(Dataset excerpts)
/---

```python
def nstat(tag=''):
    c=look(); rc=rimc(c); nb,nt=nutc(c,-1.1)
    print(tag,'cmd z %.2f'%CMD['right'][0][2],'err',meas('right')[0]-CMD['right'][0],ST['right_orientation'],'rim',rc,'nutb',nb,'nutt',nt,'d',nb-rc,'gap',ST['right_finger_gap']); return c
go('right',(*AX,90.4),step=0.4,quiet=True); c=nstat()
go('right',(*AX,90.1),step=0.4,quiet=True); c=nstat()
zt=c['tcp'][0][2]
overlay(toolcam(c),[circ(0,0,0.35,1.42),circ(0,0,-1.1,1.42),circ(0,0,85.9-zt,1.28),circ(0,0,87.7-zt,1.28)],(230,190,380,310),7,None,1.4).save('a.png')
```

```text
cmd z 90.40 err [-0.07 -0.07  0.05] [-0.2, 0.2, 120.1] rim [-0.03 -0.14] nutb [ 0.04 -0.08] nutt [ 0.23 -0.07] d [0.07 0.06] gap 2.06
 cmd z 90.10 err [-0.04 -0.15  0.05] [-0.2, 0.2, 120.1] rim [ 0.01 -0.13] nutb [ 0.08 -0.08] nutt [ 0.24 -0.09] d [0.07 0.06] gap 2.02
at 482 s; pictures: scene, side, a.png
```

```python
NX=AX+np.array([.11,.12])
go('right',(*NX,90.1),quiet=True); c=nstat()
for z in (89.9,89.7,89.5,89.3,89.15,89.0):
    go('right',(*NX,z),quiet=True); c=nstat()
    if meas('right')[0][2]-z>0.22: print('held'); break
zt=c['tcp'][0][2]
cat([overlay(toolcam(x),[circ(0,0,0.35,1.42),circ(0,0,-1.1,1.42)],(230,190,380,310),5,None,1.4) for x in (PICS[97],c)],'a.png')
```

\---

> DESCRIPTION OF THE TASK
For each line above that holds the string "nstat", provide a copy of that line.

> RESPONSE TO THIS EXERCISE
def nstat(tag=''):
go('right',(*AX,90.4),step=0.4,quiet=True); c=nstat()
go('right',(*AX,90.1),step=0.4,quiet=True); c=nstat()
go('right',(*NX,90.1),quiet=True); c=nstat()
    go('right',(*NX,z),quiet=True); c=nstat()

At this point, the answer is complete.